Kelsey wanted to get out and about.
I might have been happy to spend my free time outside in the garden, or
wandering, or simply sitting and drawing, reading, writing, talking or strumming
the guitar or listening to music, but she wasn’t. She hatched a plan to walk to
Lamastre, have a drink, and to walk back. I smiled: she clearly didn’t have a
clue quite how long it would take to get to Lamastre on foot. My guess was at
least three hours, given the hills. Add in a meagre hour for a drink, and we
were looking at a seven hour long trip. I wasn’t too keen. We were debating
this –in French, because we always spoke in French – when Michelle floated in
and overheard us. She told us that if we didn’t want to walk all the way, we could
always faire du stop. This – which I
translated literally as to do the stop
– turned out to be the very literal French way of saying to hitch-hike.
As un-keen as I had been to walk
all the way to Lamastre, I was even less keen to hitch-hike there. Hitch-hiking
was dangerous. Hitch-hiking meant kidnap and rape and maybe death. But Kelsey
was taken with the idea. It turned out that she had done it before in America and in France, and Michelle assured us
that, because of the lack of public transport around those parts, it was quite
common there.
So it was that a
confident and experienced American set off down the drive with two nervous
followers, six thumbs at the ready. It was only five minutes until Car Number
One passed us. It pulled over a couple of metres further on, and its owners
agreed to take us halfway to Lamastre. They were a middle-aged Parisian couple
on holiday in Desaignes. They were wonderfully, emboldeningly normal, and when
Goedele and I stepped down once more onto the road to Lamastre, it was with a
much increased sense of our own chances of survival. We took to our thumbs once
again. Car Number Two and Car Number Three drove past us as if we were ghosts,
but Car Number Four stopped. A young couple bearing dreadlocks welcomed us into
their back seats. They were in the region for a relaxing, tree-filled weekend
away from office work, and while we jigsawed ourselves in between their luggage
and a very old beige television set we set off once more towards our
destination, discussing WWOOFing and
jam with our new companions.
Once in Lamastre, Kelsey realised
why we hadn’t considered a six hour round journey worth our while. We wandered
a little and sat down for a drink, as we had said we would. Goedele bought a
sunhat from a nearby shop and we fooled around for a while, posing as cowboys
on the steps of the town hall and reading the notices on the public noticeboard
there. An orange flyer bore the bold title MARDI
JAZZY. From that moment, Kelsey wanted to go. And I have to say that,
despite wanting not to want to go on principal because she did, I really did
want to go. An evening of funk and soul and saxophones? It sounded right up my
street. Maybe Kelsey and I had more in common than I had thought after all.

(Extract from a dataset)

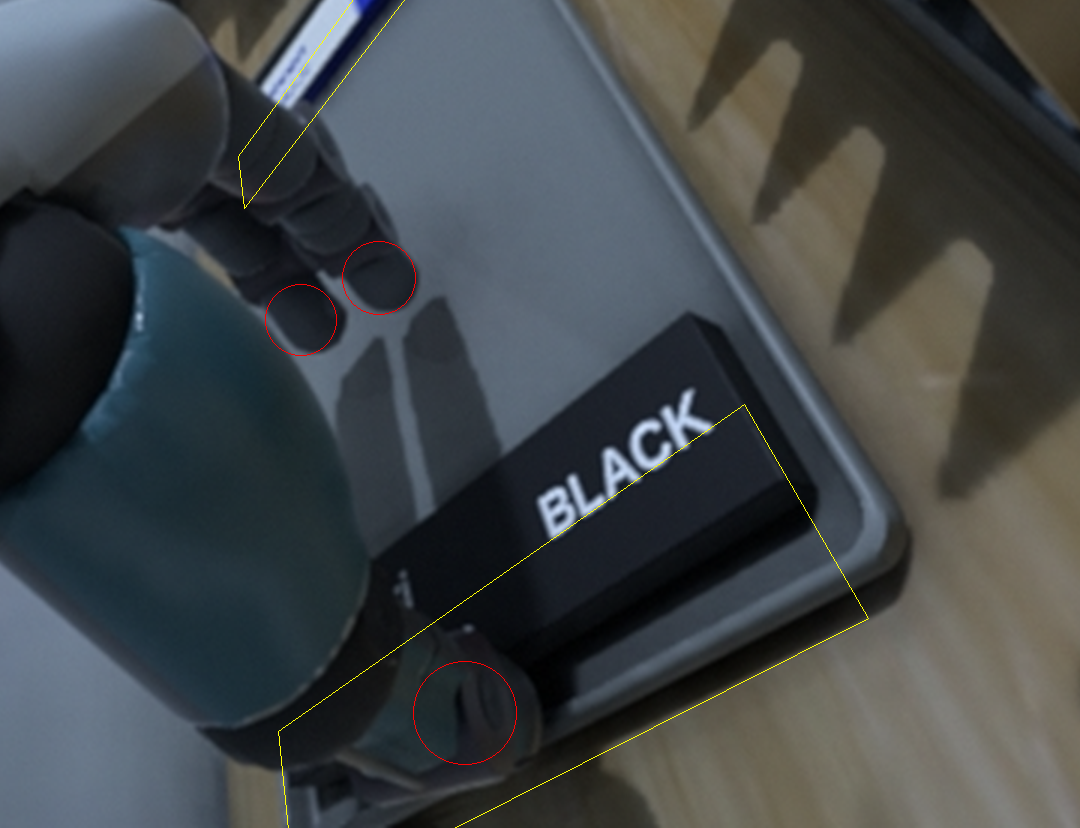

We had a few days to wait though,
and we couldn’t very well stay in Lamastre town square until then. We began to
debate how to hitchhike back to the farm in the middle of nowhere. It suddenly
seemed a lot harder to get back than it had been to get to where we were.
Anyone around here would know the way to Lamastre from the hills, but who would
know where Fontsoleil was? As it happened it was easy, if a little hair-raising,
because Car Number Five was driven by a local. Locals generally drove beat-up
old cars, because in the hills with all the hairpin bends it was pointless to
drive new ones. Besides, the old cars were easier to fix than the newfangled
ones, and I doubted that the AA would
have been happy to come that far out from civilisation. Locals also knew their
ways around the myriad little hamlets and farms. Locals also drove far too
fast, especially the men. Our local drove us off at the speed of light around
rollercoaster bends, nearly writing off his stale-smoke-infused motor in the
process. The prospect of near- certain death completely overrode the fear of
kidnap. But in the end we arrived safely, if slightly kippered, at our
destination. Not my transport of choice, perhaps, but I was to use it again.
After all, we had a jazz concert to attend!